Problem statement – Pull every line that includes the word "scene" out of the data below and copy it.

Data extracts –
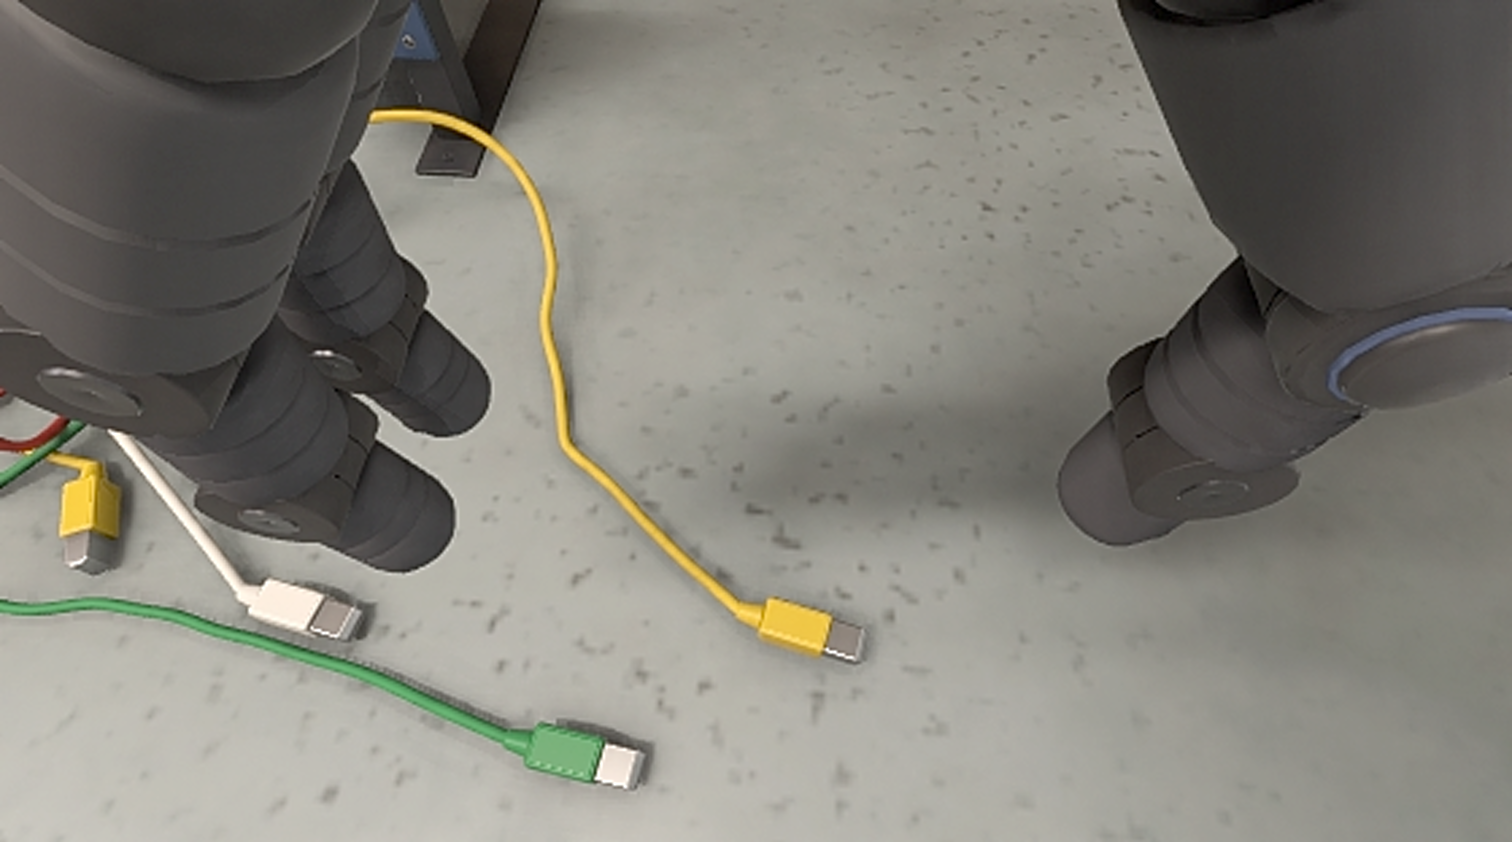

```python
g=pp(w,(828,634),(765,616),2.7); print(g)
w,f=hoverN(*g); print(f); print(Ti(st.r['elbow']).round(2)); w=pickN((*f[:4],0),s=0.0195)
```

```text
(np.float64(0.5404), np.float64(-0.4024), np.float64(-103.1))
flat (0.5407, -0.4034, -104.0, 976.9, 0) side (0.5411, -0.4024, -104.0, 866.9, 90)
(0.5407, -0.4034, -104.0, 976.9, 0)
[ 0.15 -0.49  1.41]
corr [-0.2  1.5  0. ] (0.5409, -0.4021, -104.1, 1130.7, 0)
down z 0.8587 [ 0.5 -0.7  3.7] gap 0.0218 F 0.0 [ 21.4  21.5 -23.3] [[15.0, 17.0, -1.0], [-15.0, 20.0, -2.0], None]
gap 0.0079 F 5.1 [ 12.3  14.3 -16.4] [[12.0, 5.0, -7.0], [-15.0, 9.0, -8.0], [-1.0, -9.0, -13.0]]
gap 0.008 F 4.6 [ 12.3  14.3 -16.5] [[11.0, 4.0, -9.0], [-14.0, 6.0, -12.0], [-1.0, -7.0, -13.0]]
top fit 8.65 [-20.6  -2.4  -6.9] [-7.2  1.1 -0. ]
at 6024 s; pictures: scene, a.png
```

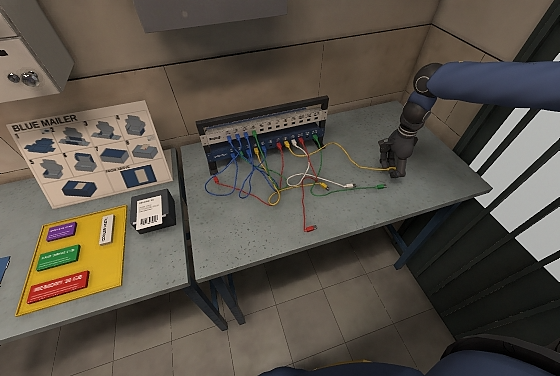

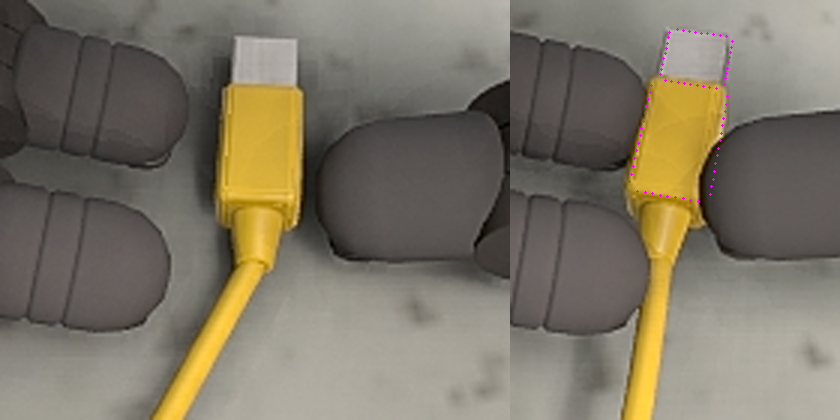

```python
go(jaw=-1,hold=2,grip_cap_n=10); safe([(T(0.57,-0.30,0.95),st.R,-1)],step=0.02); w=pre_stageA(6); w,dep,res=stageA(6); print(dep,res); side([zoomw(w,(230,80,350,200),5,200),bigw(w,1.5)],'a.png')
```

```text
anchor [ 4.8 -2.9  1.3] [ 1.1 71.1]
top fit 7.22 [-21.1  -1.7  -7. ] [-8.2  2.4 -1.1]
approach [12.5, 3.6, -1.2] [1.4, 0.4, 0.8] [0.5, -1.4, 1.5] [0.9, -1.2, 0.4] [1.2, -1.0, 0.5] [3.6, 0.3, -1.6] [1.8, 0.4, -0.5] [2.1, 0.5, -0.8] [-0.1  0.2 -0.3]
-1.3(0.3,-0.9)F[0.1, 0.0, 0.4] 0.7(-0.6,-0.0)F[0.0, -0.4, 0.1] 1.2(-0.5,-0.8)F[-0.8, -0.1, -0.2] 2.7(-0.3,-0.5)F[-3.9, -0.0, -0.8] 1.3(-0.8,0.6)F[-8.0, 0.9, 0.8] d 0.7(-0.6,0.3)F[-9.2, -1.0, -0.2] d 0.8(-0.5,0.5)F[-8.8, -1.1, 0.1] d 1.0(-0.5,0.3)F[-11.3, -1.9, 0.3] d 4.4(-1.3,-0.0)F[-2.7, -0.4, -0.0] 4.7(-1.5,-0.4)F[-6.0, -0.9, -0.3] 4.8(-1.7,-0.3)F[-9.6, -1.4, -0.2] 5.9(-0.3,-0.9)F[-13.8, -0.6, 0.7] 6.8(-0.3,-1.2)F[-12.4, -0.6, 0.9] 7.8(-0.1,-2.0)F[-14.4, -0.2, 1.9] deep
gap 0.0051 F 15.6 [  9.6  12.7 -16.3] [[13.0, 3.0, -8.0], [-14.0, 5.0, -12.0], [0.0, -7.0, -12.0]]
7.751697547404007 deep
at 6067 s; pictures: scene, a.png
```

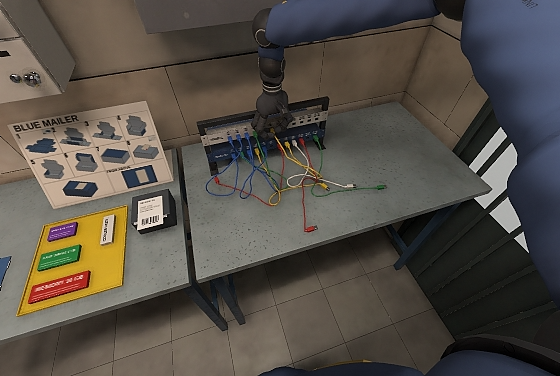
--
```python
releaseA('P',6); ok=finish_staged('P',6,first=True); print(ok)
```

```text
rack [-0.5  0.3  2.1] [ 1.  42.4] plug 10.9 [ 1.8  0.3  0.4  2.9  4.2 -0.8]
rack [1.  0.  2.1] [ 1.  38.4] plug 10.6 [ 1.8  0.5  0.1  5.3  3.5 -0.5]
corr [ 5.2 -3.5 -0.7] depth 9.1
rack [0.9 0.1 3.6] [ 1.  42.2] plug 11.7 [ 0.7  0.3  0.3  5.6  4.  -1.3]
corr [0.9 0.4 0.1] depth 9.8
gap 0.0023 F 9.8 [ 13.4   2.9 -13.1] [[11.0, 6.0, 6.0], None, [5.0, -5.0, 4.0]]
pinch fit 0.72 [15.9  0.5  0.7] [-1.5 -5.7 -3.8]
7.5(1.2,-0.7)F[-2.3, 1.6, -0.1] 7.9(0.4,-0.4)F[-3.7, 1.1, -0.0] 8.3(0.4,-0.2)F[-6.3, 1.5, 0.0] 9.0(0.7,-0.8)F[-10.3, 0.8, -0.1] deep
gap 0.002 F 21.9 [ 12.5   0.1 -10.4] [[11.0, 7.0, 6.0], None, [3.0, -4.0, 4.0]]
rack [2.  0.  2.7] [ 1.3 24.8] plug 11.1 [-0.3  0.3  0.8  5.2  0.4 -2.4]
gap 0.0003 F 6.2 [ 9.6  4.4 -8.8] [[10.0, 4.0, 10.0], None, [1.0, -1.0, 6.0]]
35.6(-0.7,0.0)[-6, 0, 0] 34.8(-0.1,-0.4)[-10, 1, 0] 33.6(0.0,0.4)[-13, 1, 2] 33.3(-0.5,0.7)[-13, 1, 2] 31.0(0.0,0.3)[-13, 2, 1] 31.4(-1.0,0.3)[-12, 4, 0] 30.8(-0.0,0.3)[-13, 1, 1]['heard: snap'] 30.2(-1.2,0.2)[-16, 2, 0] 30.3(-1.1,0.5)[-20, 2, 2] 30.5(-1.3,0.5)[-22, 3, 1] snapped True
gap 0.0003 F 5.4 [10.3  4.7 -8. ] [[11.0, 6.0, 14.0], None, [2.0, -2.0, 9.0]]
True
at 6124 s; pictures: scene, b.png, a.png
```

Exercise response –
at 6024 s; pictures: scene, a.png
at 6067 s; pictures: scene, a.png
at 6124 s; pictures: scene, b.png, a.png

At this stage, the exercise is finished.